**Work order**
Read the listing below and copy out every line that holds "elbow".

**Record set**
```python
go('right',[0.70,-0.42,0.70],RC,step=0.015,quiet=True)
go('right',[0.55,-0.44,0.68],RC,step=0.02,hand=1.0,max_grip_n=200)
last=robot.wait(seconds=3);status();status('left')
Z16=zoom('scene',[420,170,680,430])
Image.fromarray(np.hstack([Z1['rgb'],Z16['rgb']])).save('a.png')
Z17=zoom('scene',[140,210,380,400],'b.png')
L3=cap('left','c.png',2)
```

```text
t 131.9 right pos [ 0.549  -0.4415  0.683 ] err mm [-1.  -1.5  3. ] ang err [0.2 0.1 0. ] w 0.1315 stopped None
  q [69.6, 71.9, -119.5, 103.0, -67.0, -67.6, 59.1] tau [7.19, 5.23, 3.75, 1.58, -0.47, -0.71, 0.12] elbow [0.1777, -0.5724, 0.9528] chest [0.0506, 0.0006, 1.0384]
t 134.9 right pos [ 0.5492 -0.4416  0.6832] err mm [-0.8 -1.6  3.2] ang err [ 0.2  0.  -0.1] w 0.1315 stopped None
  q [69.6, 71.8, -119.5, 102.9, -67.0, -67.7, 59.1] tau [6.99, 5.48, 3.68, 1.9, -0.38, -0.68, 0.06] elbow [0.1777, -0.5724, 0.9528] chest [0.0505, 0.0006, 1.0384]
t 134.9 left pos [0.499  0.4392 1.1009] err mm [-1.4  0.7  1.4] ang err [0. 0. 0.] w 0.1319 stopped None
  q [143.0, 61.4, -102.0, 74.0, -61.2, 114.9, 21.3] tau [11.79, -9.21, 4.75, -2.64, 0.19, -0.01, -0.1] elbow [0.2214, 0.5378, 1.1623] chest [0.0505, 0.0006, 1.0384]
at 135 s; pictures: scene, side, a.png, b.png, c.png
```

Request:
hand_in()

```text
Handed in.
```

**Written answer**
  q [69.6, 71.9, -119.5, 103.0, -67.0, -67.6, 59.1] tau [7.19, 5.23, 3.75, 1.58, -0.47, -0.71, 0.12] elbow [0.1777, -0.5724, 0.9528] chest [0.0506, 0.0006, 1.0384]
  q [69.6, 71.8, -119.5, 102.9, -67.0, -67.7, 59.1] tau [6.99, 5.48, 3.68, 1.9, -0.38, -0.68, 0.06] elbow [0.1777, -0.5724, 0.9528] chest [0.0505, 0.0006, 1.0384]
  q [143.0, 61.4, -102.0, 74.0, -61.2, 114.9, 21.3] tau [11.79, -9.21, 4.75, -2.64, 0.19, -0.01, -0.1] elbow [0.2214, 0.5378, 1.1623] chest [0.0505, 0.0006, 1.0384]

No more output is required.